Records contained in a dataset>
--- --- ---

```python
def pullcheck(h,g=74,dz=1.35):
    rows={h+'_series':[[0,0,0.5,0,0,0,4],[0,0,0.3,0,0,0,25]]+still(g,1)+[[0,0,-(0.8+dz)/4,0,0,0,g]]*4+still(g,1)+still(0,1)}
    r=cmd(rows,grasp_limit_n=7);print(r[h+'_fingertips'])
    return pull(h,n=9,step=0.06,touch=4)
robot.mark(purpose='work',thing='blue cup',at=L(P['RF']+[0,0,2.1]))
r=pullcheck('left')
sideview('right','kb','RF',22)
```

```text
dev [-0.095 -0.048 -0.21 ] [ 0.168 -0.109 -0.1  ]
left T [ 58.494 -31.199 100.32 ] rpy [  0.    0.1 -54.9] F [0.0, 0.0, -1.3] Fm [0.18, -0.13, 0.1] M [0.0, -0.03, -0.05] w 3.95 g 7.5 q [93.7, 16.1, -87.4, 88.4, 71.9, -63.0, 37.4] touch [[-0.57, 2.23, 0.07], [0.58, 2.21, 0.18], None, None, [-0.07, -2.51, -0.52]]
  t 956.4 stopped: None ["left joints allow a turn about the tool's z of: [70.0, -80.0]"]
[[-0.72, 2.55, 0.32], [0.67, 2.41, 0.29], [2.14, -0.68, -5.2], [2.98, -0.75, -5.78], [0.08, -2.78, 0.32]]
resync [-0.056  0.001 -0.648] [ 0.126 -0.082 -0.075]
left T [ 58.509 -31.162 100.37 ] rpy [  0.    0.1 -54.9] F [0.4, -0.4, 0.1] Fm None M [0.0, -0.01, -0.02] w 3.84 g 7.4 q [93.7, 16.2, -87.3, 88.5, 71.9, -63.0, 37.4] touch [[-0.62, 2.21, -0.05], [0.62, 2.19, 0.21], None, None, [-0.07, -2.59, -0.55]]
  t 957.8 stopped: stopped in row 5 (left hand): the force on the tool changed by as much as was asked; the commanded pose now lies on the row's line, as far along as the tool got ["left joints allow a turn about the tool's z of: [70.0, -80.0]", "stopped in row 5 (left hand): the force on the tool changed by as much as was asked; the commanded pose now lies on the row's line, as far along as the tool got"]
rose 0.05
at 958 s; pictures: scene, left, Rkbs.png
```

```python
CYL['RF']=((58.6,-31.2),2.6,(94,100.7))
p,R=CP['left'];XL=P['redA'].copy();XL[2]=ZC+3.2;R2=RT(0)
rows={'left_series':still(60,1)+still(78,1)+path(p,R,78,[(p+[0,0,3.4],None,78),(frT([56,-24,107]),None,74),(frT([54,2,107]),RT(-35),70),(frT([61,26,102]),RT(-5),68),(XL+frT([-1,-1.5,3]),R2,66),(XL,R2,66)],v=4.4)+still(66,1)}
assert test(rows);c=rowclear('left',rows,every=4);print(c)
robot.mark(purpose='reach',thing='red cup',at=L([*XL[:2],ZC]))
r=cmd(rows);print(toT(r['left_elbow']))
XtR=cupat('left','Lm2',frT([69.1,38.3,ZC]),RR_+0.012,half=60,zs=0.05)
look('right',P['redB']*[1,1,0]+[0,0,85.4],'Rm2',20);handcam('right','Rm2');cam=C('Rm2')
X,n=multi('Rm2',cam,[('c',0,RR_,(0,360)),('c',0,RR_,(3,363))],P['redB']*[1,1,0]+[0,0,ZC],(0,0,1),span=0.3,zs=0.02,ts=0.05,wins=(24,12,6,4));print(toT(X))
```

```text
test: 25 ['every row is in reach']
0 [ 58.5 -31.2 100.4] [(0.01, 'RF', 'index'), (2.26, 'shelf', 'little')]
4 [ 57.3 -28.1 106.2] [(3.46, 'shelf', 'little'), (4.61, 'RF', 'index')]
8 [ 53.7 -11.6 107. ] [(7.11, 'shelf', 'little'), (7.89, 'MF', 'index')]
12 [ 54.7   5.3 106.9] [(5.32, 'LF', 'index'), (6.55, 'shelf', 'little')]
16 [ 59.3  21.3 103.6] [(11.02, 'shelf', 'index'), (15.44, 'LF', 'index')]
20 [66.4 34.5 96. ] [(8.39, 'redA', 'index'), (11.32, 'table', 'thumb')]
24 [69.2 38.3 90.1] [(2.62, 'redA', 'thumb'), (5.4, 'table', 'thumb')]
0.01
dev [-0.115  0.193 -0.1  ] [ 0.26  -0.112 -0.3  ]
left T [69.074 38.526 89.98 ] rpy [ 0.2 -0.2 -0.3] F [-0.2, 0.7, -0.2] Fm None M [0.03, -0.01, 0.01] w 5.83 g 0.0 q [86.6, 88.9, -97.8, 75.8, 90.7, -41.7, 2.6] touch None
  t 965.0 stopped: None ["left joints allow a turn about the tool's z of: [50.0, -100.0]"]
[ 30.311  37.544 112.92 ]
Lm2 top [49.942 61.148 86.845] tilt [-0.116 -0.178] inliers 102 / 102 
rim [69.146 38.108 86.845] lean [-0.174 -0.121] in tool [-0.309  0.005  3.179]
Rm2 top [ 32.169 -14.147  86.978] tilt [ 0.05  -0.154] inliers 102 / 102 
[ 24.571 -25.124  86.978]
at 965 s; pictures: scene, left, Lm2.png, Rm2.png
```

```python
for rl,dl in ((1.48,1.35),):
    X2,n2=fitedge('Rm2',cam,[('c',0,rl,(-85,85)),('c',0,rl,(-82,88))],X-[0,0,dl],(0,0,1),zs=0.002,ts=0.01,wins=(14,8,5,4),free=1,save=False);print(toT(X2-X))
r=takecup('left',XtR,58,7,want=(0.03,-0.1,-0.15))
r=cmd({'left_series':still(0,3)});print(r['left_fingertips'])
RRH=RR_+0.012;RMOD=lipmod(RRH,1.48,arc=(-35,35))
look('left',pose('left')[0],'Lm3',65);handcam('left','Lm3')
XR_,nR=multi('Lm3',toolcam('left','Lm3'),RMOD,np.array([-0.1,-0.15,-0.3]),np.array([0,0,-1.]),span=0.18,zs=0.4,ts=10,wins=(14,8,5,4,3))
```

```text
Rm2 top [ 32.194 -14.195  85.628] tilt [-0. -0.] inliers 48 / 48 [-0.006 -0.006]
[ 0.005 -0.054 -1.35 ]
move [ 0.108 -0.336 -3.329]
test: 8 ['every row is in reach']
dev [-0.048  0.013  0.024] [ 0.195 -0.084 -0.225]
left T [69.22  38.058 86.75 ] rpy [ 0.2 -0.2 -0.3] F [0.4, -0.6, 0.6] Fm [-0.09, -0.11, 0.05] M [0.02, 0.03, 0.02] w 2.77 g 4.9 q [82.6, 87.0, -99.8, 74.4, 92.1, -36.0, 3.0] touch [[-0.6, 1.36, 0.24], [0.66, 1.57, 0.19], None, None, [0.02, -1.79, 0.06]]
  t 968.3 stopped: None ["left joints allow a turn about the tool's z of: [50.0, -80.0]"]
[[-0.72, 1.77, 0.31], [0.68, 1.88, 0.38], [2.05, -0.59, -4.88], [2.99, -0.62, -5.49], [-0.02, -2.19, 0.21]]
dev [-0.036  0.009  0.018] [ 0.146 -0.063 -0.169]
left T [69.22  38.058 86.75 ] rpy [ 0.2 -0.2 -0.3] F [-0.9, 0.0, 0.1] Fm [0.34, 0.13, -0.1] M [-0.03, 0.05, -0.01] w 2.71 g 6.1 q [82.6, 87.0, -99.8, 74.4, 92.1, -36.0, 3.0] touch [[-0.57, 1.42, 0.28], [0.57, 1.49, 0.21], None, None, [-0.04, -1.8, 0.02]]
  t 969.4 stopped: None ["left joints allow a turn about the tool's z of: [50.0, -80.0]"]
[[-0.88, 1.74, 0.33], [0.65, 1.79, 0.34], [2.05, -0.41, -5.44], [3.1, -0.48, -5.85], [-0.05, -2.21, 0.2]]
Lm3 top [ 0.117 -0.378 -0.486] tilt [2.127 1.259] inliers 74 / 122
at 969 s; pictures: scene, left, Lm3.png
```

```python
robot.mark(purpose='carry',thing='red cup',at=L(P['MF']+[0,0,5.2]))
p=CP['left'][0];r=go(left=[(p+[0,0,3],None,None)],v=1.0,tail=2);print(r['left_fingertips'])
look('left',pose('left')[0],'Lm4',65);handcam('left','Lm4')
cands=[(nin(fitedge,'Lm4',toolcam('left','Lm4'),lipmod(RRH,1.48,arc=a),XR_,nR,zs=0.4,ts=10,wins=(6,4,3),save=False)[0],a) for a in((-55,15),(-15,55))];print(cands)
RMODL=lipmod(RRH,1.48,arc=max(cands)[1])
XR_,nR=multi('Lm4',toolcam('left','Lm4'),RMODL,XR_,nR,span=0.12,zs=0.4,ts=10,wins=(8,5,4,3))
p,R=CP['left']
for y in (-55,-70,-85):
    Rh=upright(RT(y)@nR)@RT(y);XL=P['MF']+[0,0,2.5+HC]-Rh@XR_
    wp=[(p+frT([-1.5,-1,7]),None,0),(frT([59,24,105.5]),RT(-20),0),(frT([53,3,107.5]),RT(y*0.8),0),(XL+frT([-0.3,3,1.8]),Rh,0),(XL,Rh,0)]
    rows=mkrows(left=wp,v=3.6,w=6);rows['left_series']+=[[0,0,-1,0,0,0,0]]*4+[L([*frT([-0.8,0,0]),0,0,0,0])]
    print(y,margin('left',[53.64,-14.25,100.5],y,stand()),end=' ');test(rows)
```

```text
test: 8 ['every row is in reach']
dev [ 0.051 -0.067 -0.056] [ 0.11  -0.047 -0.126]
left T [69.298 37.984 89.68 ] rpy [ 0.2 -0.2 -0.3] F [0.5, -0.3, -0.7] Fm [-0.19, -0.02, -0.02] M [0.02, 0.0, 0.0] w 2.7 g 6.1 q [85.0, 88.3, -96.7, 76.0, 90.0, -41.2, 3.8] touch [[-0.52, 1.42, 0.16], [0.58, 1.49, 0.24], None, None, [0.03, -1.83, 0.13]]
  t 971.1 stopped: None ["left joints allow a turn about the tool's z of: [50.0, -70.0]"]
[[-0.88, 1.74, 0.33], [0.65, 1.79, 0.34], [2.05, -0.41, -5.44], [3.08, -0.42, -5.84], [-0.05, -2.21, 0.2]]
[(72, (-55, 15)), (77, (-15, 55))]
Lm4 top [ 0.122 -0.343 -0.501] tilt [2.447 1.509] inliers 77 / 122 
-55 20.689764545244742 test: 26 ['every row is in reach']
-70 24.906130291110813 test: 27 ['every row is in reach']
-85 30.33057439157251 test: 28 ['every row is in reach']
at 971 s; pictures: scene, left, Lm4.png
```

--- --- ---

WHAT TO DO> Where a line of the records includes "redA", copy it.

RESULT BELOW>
p,R=CP['left'];XL=P['redA'].copy();XL[2]=ZC+3.2;R2=RT(0)
20 [66.4 34.5 96. ] [(8.39, 'redA', 'index'), (11.32, 'table', 'thumb')]
24 [69.2 38.3 90.1] [(2.62, 'redA', 'thumb'), (5.4, 'table', 'thumb')]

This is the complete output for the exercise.